A clinical trial covers any systematic study of a drug in humans (in human pharmacy), or in an animal (in animal pharmacy). It often takes place in four phases preceded by a so-called pre-clinical phase.
- According to the tax doctrine, phases I to III of clinical trials are considered by nature as R&D activities eligible under the CIR.
- Conversely, phase IV studies following the MA (Marketing Authorization) are, a priori, not eligible since they occur after the marketing of the drug.

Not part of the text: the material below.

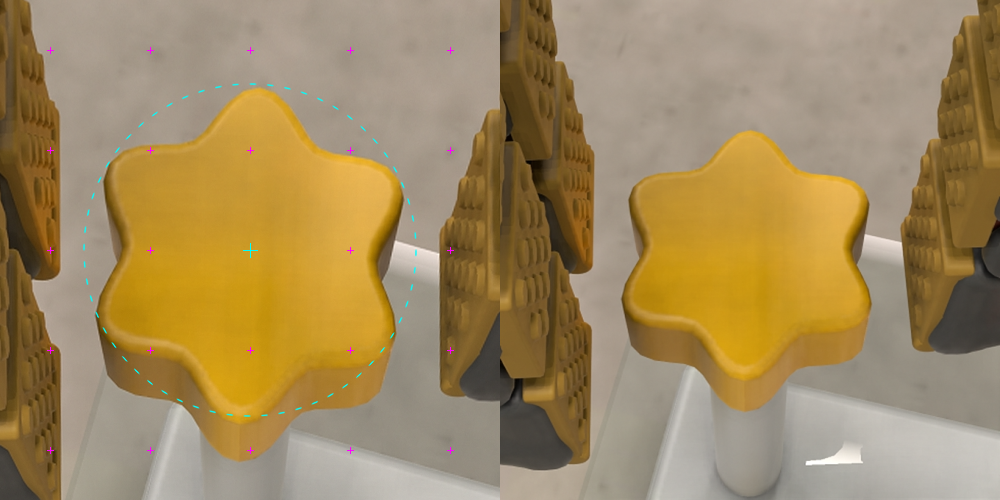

These statements should be weighed, epidemiological studies may be eligible on condition that they lead to new scientific and/or technical progress, within the meaning of the general criterion for defining research.
An example with descriptive epidemiology studies made mandatory by regulatory texts or carried out for marketing purposes are not recognized as belonging to the field of R&D. On the other hand, non-compulsory analytical epidemiology and clinical epidemiology studies are eligible for the CIR if they are followed by an R&D activity.
To be eligible, these studies must meet the following criteria:
- Have a scientific objective and be carried out for research purposes (not marketing) and follow a well-identified protocol.
- The people involved must have the necessary skills (work supervised by an epidemiologist or a person with a similar qualification).
- The research work carried out must generate new scientific and/or technical progress.